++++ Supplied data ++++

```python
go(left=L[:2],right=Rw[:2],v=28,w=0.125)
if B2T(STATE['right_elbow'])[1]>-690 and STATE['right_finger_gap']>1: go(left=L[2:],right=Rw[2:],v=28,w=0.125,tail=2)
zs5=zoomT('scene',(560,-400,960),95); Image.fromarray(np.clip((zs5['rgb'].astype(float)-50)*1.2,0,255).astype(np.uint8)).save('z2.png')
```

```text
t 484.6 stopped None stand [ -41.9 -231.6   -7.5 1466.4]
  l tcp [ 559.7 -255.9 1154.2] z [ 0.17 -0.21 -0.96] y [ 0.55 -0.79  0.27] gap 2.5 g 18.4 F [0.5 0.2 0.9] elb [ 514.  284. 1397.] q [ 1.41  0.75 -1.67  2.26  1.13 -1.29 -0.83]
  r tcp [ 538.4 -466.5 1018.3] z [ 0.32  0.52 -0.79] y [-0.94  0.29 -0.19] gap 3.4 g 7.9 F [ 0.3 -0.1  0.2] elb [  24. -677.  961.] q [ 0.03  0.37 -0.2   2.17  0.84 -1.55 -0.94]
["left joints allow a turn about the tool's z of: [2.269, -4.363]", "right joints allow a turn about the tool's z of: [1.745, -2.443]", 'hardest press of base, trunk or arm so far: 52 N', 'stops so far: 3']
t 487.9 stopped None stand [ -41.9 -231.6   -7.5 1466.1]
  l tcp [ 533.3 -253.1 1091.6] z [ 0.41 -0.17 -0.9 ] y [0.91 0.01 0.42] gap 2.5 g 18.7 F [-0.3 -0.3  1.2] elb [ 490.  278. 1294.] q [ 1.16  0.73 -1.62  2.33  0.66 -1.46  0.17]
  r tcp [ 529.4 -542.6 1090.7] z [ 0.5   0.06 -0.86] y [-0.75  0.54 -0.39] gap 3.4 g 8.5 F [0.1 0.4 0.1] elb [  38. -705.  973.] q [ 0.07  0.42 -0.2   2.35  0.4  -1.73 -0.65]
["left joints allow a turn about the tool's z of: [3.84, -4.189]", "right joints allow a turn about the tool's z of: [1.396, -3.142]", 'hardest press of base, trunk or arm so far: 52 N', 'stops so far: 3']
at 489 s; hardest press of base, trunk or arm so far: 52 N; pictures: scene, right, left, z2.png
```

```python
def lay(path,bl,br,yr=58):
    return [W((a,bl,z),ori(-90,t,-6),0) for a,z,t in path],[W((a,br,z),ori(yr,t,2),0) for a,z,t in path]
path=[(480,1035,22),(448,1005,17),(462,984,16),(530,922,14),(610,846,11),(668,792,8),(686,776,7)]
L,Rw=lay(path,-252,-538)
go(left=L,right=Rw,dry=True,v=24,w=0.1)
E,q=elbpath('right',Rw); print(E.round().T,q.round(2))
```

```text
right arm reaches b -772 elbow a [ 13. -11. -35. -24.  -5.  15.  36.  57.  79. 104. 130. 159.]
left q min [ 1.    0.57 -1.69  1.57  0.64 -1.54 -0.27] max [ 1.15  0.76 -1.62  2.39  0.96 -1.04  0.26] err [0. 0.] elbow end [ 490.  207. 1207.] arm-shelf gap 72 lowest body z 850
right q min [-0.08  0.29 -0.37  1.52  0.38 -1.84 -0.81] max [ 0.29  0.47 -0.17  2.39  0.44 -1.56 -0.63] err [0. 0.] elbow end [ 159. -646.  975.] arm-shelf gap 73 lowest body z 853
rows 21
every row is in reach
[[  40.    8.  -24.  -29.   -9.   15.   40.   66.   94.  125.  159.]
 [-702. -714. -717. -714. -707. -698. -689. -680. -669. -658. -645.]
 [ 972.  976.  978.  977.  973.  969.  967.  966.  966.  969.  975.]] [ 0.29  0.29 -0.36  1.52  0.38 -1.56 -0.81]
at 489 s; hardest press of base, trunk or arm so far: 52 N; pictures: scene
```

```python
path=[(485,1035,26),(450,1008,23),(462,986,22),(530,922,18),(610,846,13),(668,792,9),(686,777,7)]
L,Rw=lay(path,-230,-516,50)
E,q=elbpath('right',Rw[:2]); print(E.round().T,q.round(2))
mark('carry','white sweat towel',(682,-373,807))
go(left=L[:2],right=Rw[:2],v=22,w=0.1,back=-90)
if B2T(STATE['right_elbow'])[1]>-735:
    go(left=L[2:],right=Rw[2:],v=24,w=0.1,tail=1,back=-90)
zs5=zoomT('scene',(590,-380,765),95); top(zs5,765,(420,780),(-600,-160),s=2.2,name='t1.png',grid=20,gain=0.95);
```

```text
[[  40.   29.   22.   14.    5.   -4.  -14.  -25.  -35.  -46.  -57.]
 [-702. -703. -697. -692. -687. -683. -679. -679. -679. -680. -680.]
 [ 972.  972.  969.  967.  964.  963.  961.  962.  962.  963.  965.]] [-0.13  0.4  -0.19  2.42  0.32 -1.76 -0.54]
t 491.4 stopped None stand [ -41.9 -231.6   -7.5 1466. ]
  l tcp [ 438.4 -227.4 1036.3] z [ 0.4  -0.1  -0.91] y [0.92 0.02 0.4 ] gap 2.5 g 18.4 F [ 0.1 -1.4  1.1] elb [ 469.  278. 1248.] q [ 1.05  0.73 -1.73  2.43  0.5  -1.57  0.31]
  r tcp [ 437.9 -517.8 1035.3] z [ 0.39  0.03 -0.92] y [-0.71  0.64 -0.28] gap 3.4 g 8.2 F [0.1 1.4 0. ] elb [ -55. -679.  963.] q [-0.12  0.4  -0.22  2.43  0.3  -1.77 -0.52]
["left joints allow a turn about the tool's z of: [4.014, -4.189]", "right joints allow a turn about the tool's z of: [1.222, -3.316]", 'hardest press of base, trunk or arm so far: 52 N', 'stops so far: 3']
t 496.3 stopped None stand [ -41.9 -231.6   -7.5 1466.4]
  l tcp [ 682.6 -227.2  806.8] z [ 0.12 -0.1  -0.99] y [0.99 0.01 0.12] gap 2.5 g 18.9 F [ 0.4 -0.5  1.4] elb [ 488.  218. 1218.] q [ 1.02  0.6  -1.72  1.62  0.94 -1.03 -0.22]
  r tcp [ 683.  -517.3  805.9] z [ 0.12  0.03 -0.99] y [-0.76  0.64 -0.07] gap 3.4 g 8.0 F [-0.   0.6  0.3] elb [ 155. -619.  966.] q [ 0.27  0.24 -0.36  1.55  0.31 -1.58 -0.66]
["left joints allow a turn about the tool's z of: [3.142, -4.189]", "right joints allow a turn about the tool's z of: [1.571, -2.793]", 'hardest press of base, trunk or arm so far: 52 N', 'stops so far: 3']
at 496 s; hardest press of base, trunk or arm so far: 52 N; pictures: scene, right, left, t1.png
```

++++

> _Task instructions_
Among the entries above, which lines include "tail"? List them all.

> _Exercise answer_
if B2T(STATE['right_elbow'])[1]>-690 and STATE['right_finger_gap']>1: go(left=L[2:],right=Rw[2:],v=28,w=0.125,tail=2)
    go(left=L[2:],right=Rw[2:],v=24,w=0.1,tail=1,back=-90)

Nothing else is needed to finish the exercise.